Churchill famously claimed that the only thing that had really frightened him during the war was the Battle of the Atlantic. Keeping open the lifeline between the US 'arsenal of democracy' and the UK was essential to preparations for the invasion of Europe and in the final analysis this came down to building merchant ships faster than German U-boats could sink them.
Crucial to this achievement was the 'Liberty ship', a simple freighter that could be built rapidly, combined with the untapped industrial potential of the USA that could build them in vast numbers.

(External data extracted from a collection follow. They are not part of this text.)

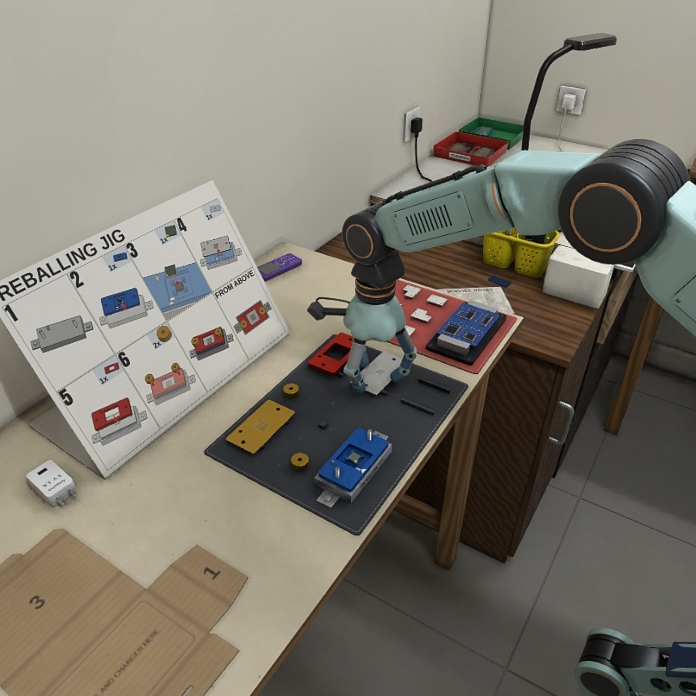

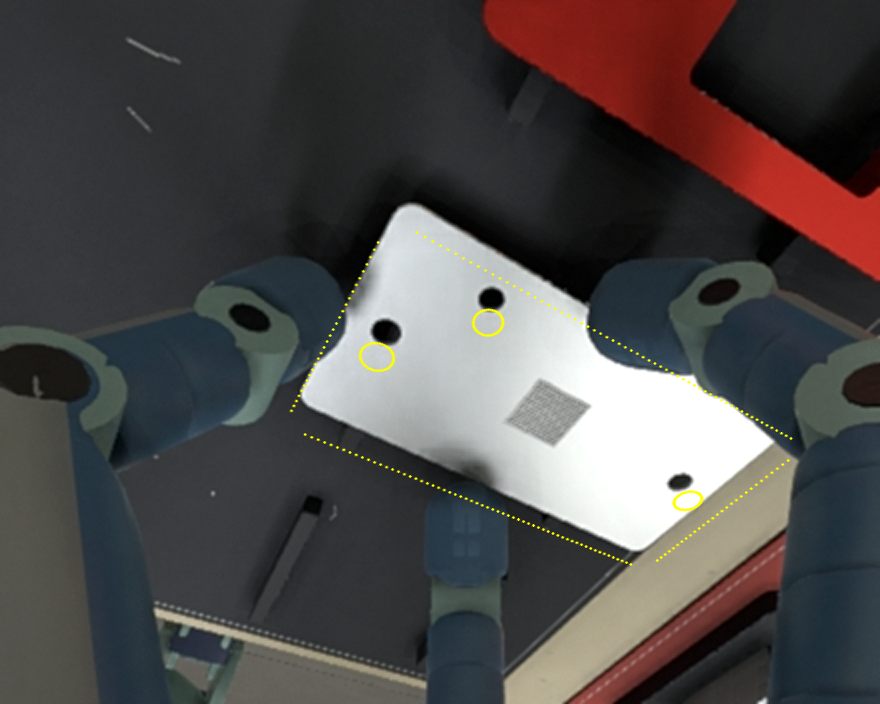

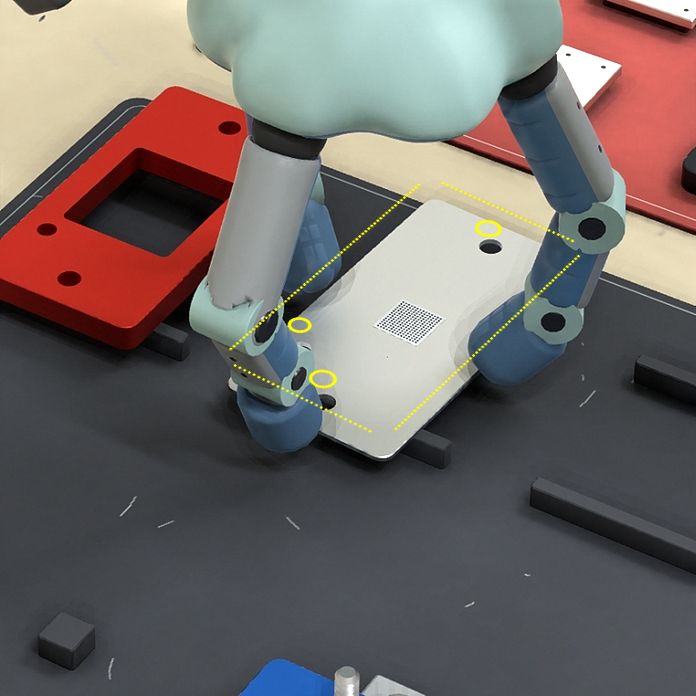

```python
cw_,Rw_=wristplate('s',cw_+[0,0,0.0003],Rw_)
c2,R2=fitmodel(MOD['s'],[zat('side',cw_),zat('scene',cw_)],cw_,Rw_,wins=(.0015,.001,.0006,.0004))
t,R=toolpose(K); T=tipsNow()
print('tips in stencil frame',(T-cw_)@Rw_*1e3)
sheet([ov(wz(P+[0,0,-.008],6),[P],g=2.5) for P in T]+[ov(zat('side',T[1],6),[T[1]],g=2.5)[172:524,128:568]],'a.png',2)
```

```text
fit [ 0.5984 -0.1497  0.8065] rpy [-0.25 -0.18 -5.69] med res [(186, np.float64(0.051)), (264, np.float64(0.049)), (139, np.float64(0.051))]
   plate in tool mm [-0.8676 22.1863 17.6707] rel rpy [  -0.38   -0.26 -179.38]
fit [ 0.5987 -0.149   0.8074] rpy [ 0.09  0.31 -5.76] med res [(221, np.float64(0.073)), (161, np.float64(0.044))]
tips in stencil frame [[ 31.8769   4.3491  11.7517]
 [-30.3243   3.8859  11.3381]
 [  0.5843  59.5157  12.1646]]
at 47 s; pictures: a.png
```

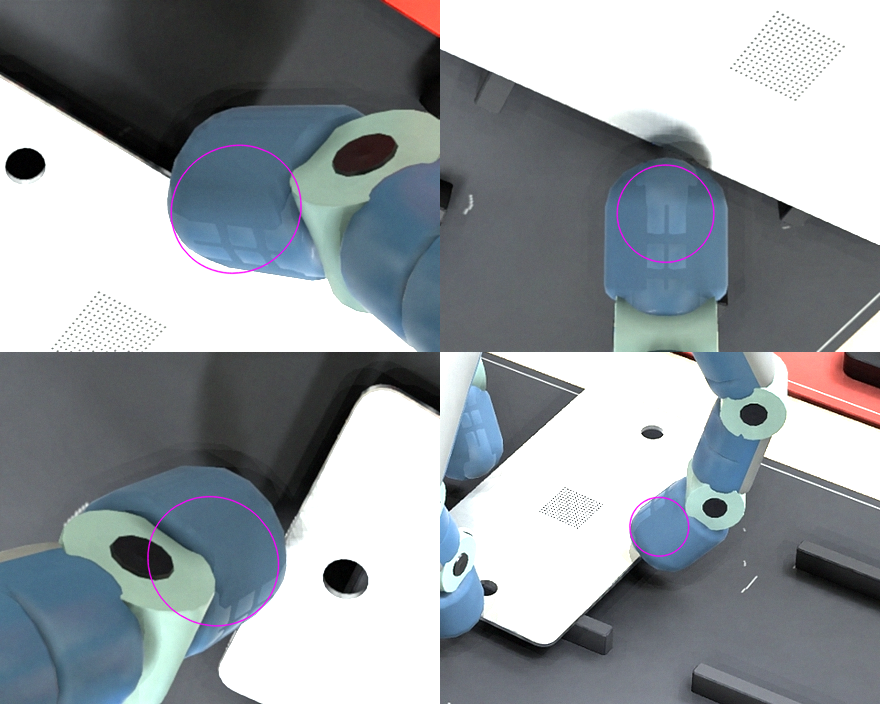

Undoubtedly the most important individual in the rapid expansion of US wartime shipyard capacity was Henry Kaiser, a man with no previous shipbuilding experience but an entrepreneur of vision and drive. This book tells the story of how he established huge new yards using novel mass-production techniques in the most surprising location - Oregon, one of the least industrially developed areas of the US and one without an existing pool of skilled labour to draw on.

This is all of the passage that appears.